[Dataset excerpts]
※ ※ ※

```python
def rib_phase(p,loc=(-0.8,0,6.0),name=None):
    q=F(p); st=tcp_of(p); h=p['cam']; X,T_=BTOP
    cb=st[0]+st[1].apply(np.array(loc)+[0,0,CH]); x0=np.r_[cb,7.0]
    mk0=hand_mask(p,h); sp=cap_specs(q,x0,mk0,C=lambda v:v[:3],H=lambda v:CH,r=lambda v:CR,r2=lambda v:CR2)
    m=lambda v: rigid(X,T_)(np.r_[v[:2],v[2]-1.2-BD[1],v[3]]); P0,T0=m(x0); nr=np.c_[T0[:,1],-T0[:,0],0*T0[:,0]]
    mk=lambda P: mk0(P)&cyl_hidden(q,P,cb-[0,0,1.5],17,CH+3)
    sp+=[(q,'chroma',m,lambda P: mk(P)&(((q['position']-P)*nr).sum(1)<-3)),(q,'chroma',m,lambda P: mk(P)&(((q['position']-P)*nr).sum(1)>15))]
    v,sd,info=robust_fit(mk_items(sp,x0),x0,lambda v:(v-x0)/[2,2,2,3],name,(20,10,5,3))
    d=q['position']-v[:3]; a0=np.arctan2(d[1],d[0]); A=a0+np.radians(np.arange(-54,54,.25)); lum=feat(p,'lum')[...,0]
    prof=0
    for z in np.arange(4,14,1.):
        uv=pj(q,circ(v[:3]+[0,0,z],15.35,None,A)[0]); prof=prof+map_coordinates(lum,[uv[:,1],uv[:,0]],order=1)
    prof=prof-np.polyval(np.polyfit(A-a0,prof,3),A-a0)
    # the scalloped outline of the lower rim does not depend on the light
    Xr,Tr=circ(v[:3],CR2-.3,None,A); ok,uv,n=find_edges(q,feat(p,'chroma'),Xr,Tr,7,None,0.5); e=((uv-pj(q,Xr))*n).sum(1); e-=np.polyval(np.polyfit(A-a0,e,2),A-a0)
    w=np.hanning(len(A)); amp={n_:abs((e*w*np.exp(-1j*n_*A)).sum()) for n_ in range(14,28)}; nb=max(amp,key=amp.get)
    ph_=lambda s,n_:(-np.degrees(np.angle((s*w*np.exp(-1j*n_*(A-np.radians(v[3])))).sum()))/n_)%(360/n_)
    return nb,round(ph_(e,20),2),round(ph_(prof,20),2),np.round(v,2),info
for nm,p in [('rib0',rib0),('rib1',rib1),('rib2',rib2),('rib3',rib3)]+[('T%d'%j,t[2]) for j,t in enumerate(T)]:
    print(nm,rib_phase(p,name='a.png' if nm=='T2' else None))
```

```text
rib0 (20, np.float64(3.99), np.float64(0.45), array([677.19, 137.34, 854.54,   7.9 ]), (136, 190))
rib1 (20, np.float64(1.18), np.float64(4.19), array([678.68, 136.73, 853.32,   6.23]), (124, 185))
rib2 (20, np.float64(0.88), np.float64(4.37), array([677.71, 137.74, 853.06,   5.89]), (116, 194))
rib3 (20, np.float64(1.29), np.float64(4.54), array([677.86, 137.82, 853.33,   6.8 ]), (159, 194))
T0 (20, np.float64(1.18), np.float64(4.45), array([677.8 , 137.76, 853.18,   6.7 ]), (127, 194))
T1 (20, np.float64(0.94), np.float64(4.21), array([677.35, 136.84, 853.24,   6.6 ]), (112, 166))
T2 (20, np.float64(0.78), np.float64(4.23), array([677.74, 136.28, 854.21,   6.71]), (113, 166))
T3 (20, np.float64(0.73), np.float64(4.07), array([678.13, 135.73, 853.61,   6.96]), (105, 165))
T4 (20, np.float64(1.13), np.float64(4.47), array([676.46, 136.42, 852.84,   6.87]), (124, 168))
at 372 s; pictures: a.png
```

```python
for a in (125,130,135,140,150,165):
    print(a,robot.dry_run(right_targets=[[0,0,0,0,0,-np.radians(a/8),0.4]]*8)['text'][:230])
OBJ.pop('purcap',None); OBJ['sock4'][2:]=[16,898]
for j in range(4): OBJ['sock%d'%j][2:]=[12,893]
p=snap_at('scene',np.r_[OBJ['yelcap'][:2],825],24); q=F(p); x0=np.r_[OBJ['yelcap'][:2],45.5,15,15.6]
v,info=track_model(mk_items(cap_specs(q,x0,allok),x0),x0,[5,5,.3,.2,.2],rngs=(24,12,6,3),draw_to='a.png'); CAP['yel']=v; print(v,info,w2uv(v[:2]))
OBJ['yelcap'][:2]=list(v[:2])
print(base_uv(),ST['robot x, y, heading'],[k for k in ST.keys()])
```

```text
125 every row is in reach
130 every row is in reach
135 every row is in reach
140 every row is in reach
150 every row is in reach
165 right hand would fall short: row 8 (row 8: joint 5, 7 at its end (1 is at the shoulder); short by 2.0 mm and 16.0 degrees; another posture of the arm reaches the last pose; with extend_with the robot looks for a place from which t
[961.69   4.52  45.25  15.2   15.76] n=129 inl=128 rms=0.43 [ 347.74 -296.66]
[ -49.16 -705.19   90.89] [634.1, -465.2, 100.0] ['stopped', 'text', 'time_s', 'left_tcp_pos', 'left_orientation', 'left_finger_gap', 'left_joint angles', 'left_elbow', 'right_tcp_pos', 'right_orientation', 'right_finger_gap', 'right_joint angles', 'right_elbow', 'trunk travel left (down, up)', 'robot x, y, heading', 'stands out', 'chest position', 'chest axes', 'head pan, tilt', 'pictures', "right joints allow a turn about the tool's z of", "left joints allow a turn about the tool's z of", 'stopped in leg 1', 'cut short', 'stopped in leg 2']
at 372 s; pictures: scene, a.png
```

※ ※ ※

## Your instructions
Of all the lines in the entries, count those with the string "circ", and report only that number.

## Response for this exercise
2